今だから言える引退発表当日の裏側
そして、その日がやってきた。
2024年7月9日、私は現役引退を発表した。そしてこの日は、女子バレー日本代表がパリオリンピックに向けて、もっと正確に言うならばその前の海外合宿に向けて日本を出国する日だった。
「なぜ引退を決めたんですか?」
「どうして今引退なんですか?」
空港まで取材に来てくださった記者の方々に質問されたけれど、私は「オリンピックを頑張るために決めました」としか答えなかった。

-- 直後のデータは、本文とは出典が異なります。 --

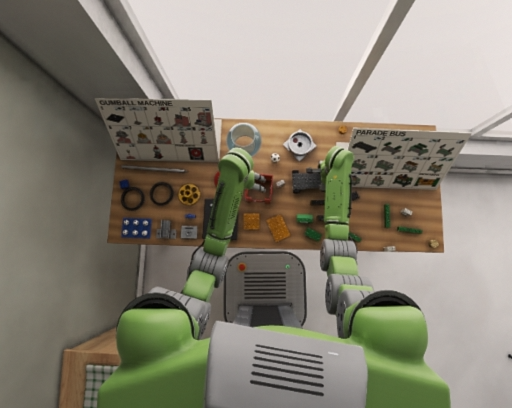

それぐらい本気で、最後のパリオリンピックにすべてを懸けていた。
実は今だから言える話がある。
私の中ではとっくに決めていた「引退」だったけれど、自分で決められたのは「引退する」ということだけで、いつ引退を発表するのか、そもそもどんな方法で発表するのか、ということは私ひとりで決めることはできなかった。

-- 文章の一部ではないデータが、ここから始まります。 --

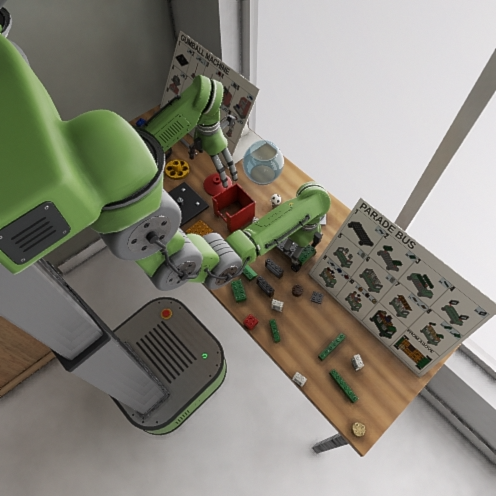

「日本代表」というその名の通り、日本を代表する選手として活動している以上、仕方がない。しかも、キャプテンなのだからきちんとした形で発表する責任がある。周りからはそう言われたけれど、私の中でどうしてもひとつ、引退発表に関して譲れなかったのは、オリンピックを終えてから発表するのではなく、「オリンピックが始まる前に引退することを伝えたい」ということだった。